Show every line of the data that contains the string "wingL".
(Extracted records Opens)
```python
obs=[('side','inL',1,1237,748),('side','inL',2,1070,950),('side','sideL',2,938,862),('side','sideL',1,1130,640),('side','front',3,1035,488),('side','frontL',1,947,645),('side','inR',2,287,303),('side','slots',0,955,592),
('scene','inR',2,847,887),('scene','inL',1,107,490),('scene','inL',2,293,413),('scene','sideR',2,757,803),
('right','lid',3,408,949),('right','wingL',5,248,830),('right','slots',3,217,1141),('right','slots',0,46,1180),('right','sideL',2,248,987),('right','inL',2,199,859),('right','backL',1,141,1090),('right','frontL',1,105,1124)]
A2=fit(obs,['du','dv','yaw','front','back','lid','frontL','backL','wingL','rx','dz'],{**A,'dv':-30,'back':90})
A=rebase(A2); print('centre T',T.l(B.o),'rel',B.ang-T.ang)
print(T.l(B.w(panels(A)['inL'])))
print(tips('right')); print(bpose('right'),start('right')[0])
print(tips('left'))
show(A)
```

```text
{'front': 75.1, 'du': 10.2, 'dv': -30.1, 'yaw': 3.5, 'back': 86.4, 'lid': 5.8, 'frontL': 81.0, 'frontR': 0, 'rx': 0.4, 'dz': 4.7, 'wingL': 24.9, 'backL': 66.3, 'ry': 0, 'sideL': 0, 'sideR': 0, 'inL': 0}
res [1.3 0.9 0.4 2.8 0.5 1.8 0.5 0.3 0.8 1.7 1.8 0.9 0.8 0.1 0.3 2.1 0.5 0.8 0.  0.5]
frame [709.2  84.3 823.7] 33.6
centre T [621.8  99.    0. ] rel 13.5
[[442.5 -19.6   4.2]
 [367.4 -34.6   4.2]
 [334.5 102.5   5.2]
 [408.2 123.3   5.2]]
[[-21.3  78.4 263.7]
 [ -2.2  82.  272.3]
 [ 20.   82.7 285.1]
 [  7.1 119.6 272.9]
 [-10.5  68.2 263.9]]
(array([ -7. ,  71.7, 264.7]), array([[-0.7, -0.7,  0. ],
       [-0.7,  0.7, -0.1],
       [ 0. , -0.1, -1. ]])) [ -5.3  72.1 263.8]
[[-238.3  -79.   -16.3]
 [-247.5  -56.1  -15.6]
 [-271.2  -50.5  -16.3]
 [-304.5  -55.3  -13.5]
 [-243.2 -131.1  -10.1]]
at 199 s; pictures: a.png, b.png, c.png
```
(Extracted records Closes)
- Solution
('right','lid',3,408,949),('right','wingL',5,248,830),('right','slots',3,217,1141),('right','slots',0,46,1180),('right','sideL',2,248,987),('right','inL',2,199,859),('right','backL',1,141,1090),('right','frontL',1,105,1124)]
A2=fit(obs,['du','dv','yaw','front','back','lid','frontL','backL','wingL','rx','dz'],{**A,'dv':-30,'back':90})
{'front': 75.1, 'du': 10.2, 'dv': -30.1, 'yaw': 3.5, 'back': 86.4, 'lid': 5.8, 'frontL': 81.0, 'frontR': 0, 'rx': 0.4, 'dz': 4.7, 'wingL': 24.9, 'backL': 66.3, 'ry': 0, 'sideL': 0, 'sideR': 0, 'inL': 0}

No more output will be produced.